Cells Perform Sporting Interactions

The components of living cells perform such acrobatic moving interactions, one would think they are having fun.  Here’s the news from the Wide World of Cellular Sports.

  1. Speedway:  A news release from Penn Medicine talks about how motor proteins step on the gas and the brakes in their motions around the cell.  The announcer from the booth calls the action:

    “Imagine that the daughter microtubule is a short train on the track of the mother microtubule,” explains [Phong] Tran.  “The molecular motor is the train’s engine, but the problem is that the cargo – the molecular brakes – gets longer, slowing down the daughter train.  But when the train gets to the end of the track it remains attached to the end of mother microtubule.  At the tail end, it stops moving and that defines the region of overlap.  Our work shows that the cell can make microtubule structures of defined lengths stable by coordinating the sliding of the motors and the slowing of the brakes.

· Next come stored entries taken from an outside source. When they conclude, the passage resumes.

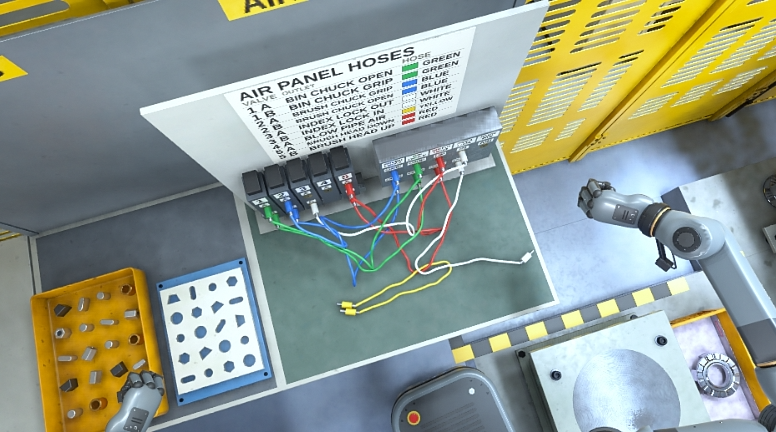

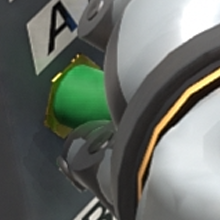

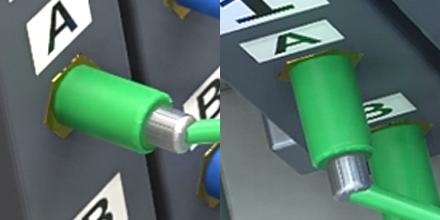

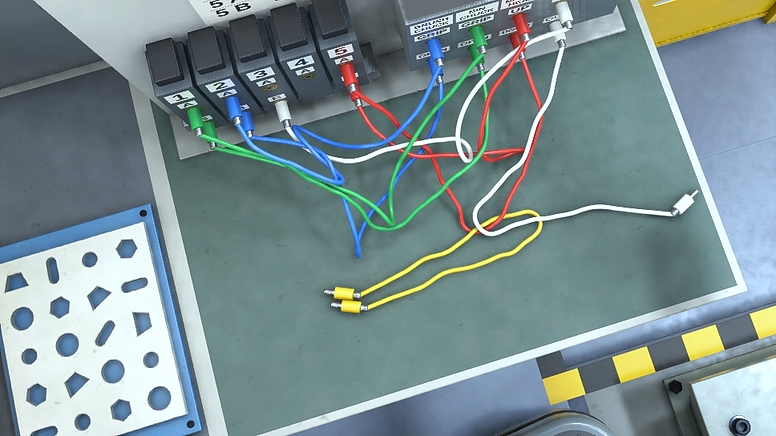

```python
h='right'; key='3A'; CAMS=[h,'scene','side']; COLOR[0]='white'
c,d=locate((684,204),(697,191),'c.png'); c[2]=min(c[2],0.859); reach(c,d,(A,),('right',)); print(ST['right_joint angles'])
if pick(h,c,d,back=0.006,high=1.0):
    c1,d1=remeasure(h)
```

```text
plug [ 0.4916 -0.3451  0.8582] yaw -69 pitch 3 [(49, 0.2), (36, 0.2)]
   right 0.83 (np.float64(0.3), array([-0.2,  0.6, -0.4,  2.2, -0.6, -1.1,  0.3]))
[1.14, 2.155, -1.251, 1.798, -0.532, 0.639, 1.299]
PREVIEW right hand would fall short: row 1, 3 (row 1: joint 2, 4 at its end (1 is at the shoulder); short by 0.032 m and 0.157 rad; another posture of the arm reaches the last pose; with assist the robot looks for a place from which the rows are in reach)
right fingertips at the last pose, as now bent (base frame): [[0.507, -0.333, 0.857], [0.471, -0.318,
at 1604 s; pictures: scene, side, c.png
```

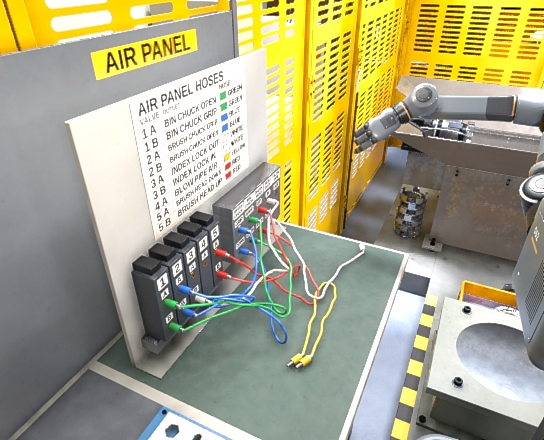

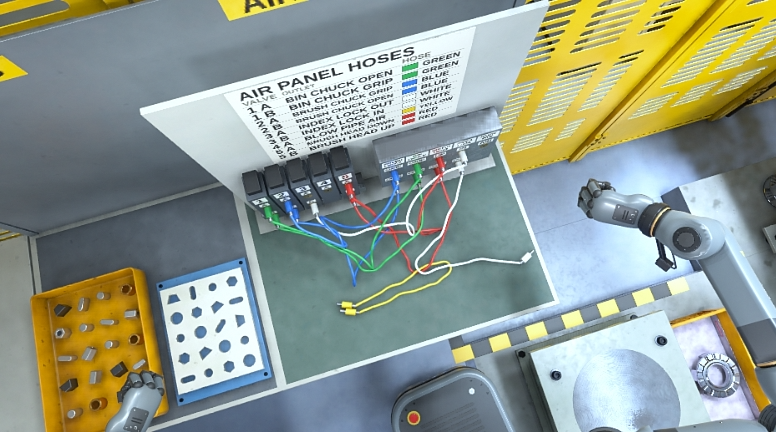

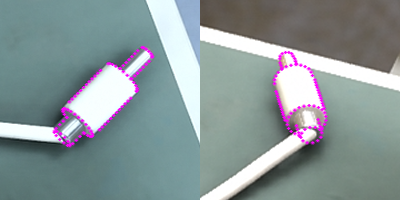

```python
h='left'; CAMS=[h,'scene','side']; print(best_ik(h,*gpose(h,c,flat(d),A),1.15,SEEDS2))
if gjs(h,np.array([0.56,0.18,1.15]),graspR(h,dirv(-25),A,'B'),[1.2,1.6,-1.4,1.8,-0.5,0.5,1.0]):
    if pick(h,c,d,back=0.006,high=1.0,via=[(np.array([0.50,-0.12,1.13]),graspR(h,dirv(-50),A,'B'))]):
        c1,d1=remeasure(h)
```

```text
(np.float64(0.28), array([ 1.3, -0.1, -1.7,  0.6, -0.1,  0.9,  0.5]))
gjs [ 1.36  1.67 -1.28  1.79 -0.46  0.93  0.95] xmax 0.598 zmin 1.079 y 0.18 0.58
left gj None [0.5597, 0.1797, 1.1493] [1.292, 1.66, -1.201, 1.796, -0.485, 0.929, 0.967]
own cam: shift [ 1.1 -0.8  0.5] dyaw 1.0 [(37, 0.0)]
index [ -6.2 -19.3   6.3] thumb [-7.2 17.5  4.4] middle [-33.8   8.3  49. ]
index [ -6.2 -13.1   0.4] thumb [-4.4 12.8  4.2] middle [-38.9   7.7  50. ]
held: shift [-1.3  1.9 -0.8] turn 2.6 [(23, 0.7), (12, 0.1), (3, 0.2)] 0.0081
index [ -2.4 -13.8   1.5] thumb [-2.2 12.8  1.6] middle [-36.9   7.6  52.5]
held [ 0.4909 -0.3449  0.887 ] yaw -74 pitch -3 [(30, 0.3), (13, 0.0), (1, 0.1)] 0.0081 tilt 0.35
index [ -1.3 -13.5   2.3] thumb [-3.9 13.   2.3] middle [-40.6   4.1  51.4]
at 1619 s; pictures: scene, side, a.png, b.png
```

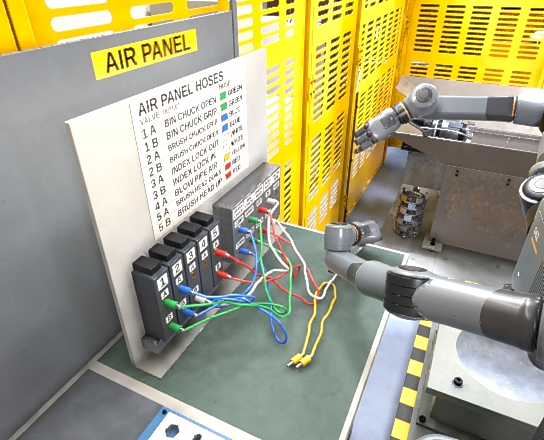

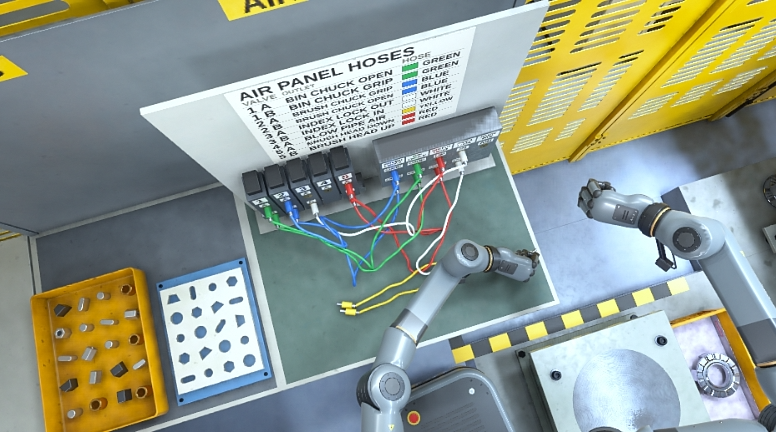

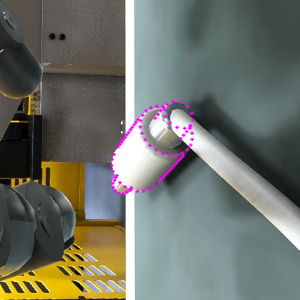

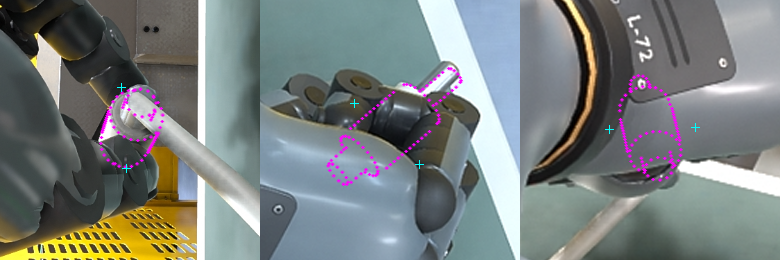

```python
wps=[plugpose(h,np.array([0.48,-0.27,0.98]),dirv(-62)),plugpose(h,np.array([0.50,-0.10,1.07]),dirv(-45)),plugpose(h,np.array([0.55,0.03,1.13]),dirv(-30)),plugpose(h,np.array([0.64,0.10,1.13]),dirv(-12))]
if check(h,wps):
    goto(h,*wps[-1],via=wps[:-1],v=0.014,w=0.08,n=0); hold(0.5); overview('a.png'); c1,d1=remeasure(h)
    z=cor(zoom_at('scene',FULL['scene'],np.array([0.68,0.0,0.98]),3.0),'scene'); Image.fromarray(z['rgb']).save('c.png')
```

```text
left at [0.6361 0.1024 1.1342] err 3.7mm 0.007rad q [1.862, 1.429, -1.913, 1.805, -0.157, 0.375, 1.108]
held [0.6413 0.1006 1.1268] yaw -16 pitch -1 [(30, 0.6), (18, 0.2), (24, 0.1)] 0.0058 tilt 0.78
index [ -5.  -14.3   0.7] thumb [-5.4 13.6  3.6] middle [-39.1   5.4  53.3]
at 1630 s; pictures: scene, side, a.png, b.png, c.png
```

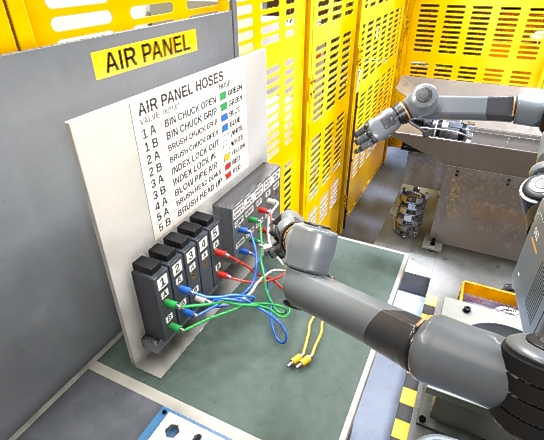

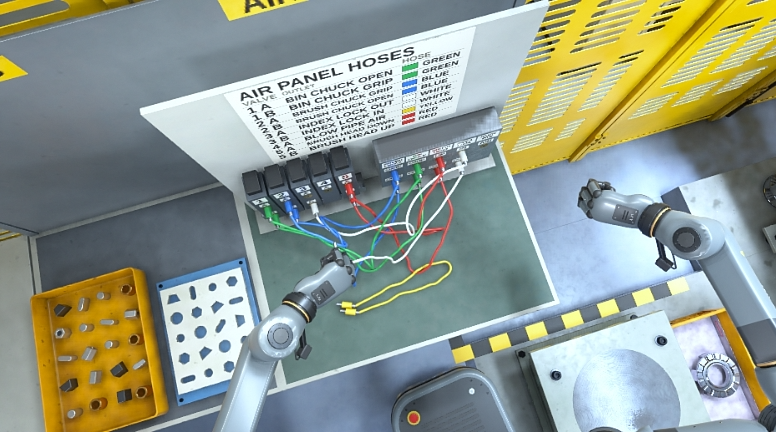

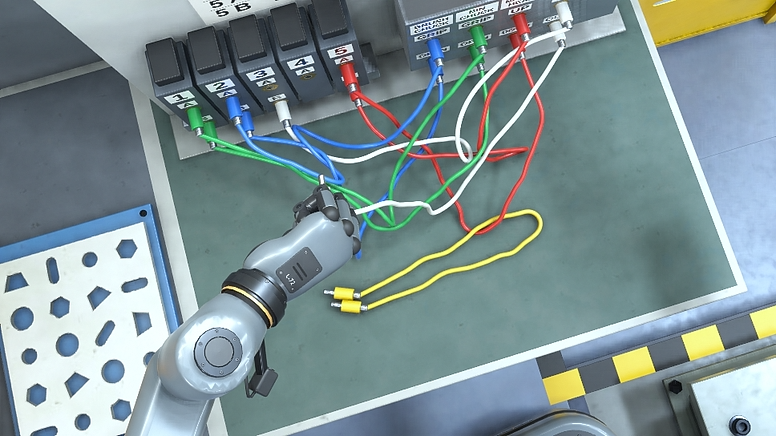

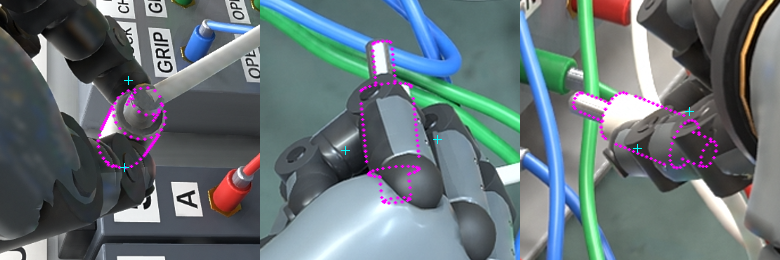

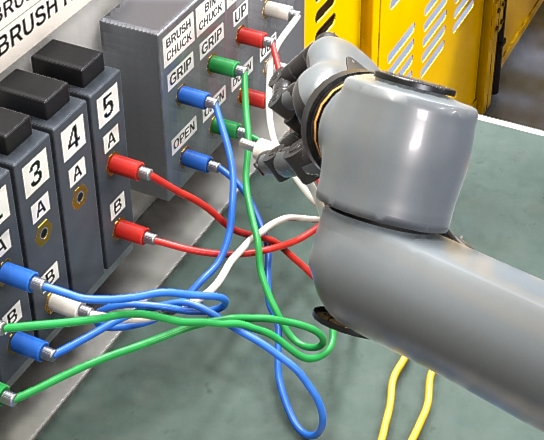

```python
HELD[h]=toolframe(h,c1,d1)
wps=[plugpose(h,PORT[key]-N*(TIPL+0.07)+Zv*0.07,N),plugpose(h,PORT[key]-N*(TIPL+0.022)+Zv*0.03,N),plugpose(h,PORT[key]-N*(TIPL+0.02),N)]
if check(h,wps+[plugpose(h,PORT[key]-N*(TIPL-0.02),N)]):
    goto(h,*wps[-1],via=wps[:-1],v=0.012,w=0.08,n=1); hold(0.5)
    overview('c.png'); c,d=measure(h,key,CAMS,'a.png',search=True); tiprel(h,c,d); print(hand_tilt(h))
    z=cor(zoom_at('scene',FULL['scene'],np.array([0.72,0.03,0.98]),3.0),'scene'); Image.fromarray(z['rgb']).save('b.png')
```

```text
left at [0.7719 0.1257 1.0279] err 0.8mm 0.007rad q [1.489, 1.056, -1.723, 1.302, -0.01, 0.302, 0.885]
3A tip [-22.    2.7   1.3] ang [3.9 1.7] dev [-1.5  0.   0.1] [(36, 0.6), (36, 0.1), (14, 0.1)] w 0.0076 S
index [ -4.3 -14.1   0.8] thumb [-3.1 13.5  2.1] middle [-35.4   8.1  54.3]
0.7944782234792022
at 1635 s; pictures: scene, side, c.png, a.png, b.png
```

    The press release contains videos of the speedway in action.

  2. Square Dance:  Chromosomes line up in their territories like square dancers on cue, explained an article in Nature (1/25).1  They even use their arms: “In addition, the structure of the DNA within chromosome territories is nonrandom, as the chromosome arms are mostly kept apart from each other and gene-rich chromosome regions are separated from gene-poor regions.  This arrangement probably contributes to the structural organization of the chromosome, and might also help in regulating particular sets of genes in a coordinated manner.”
        “Remarkably,” even the territories themselves “arranged in particular patterns within the nucleus,” the article explains.  Here’s part of the choreography inside the dance hall (i.e., the nucleus):

    In lower eukaryotes such as plants and flies chromosomes tend to be polarized, with the ends of the arms (telomeres) on one side of the cell nucleus and the point at which the two arms meet (the centromere) on the opposite side.  In mammalian cells, however, chromosome arrangement is more complex.  Even so, each chromosome can be assigned a preferential position relative to the nuclear centre, with particular chromosomes tending to be at the nuclear interior and others at the edge (Fig.  2a).  This preferential radial arrangement also, of course, gives rise to preferred clusters of neighbouring chromosomes.

    The players get to socialize, too: “Even the two copies of the same chromosome within the same nucleus often occupy distinct positions and have different immediate neighbours.”  Each chromosome tends to hang out with partners in the same developmental pathways, though.  “It seems that the actual position of a gene in the cell nucleus is not essential to its function,” the author writes.  So, the interviewer asks, “Why have all this organization?”  Is it just for fun?  “It is more likely that positioning contributes to optimizing gene activity.”  It also serves the time-honored strategy of networking:

    The nonrandom organization of the genome allows functional compartmentalization of the nuclear space.  At the simplest level, active and inactive genome regions can be separated from each other, possibly to enhance the efficiency of gene expression or repression.  Such compartmentalization might also act in more subtle ways to bring co-regulated genes into physical proximity to coordinate their activities.  For instance, in eukaryotes, the genes encoding ribosomal RNAs tend to cluster together in an organelle inside the nucleus known as the nucleolus.  In addition, observations made in blood cells suggest that during differentiation co-regulated genes are recruited to shared regions of gene expression upon activation.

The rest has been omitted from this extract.